XP2 is on the first partition of HDD 1 and Linux is on first partition of HDD2.
GRUB is the boot loader.
Problem After the BIOS processing is completed, the PC successfully finds GRUB.
The issues a message "loading GRUB 1.5" it then takes as long to bring up the GRUB selection panel, as it does for a similar system, with dual booted XP systems, to completely load the primary XP system ready for work.
I could perhaps live with this if the selected system were up all day, but it is impractical for any development work when the system (either of them) needs to be rebooted occasionally.
Is there any way of knocking a minute or so off the GRUB 1.5 load time ?
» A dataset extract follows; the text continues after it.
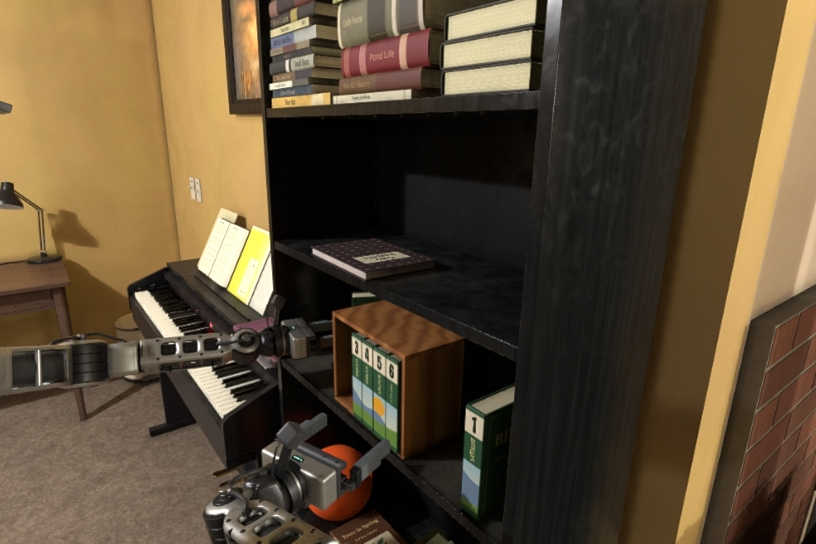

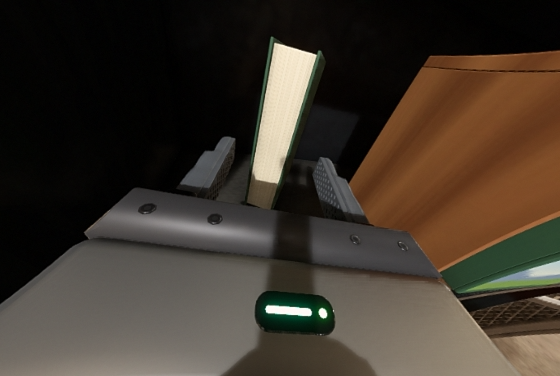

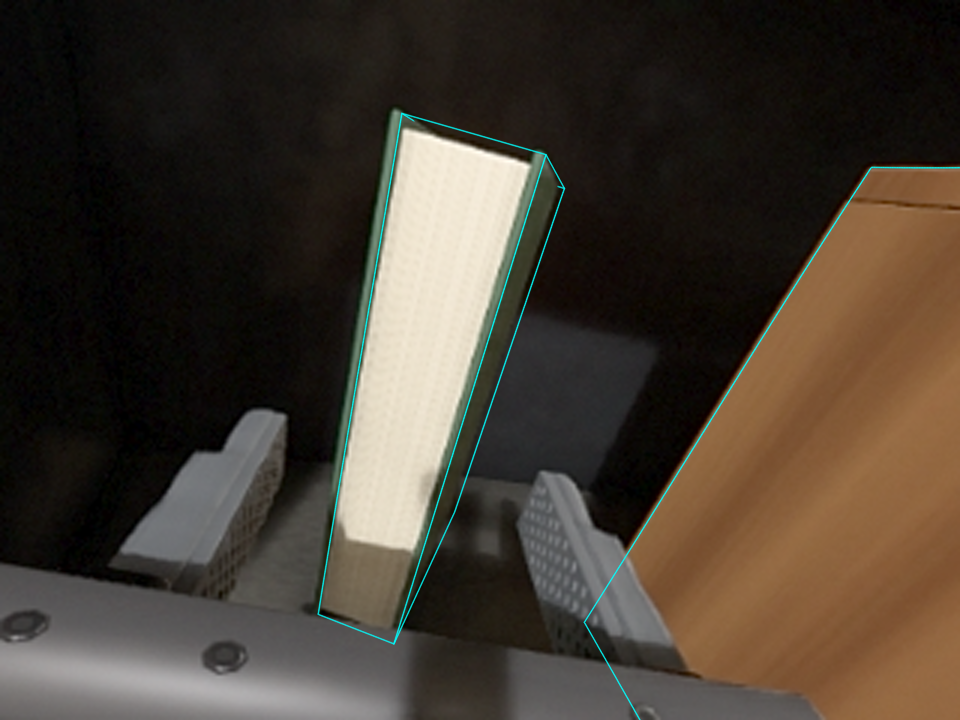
I have a similar problem. GRUB doesn't take that long but since I managed to do suspend-resume, it significantly slowed down even when I don't suspend-resume just reboot or shutdown. Reinstalling GRUB didn't make any difference.
I haven't tried LILO yet though.
Quote:
Originally Posted by Red Kite
Update:
I discovered that I could easily install LILO in place of GRUB and it works fast ! I'll worry some more about GRUB when I have nothing else to do.
Sorry, posted too quick:
The reason for the slow down was that my /home partition was ext3 while my root partition was reiserfs. Changing the /home partition back to reiserfs, GRUB is quick again..
Quote:
Originally Posted by alma
I have a similar problem. GRUB doesn't take that long but since I managed to do suspend-resume, it significantly slowed down even when I don't suspend-resume just reboot or shutdown. Reinstalling GRUB didn't make any difference.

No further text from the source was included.